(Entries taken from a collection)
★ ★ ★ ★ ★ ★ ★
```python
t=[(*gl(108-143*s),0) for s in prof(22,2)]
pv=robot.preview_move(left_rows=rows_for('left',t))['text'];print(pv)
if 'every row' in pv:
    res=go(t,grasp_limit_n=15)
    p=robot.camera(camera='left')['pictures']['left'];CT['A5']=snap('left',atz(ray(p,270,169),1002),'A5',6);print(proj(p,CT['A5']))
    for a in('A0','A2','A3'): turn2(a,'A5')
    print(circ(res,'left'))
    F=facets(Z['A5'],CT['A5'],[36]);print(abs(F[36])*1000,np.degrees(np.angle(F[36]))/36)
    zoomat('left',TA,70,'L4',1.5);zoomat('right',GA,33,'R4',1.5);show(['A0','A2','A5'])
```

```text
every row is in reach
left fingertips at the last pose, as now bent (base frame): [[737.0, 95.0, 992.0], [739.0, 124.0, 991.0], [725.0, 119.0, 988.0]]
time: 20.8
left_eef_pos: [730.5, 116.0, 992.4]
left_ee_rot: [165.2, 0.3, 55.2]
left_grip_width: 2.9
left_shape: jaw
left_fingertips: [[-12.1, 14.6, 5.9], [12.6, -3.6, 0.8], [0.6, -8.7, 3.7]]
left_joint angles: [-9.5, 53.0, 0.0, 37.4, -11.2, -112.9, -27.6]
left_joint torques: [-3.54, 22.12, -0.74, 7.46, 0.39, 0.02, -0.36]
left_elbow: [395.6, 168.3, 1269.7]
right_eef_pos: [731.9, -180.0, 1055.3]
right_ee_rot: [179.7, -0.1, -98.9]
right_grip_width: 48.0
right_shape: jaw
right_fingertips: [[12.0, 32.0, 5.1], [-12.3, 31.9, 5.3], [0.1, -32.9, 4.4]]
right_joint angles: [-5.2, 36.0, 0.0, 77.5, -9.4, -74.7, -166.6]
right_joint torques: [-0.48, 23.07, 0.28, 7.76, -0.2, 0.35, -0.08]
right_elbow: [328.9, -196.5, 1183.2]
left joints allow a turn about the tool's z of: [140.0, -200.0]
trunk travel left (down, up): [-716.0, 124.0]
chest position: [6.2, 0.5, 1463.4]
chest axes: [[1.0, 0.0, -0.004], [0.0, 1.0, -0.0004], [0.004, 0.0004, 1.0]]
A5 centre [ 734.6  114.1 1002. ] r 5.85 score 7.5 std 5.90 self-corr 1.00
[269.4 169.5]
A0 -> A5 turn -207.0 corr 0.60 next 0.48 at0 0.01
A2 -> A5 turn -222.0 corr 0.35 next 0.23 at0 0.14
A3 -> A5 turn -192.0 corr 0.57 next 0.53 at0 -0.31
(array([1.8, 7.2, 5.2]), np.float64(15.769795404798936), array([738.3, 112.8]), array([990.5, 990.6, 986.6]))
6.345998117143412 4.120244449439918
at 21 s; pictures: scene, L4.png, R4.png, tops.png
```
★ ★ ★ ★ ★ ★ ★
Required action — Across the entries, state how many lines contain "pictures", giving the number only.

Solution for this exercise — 2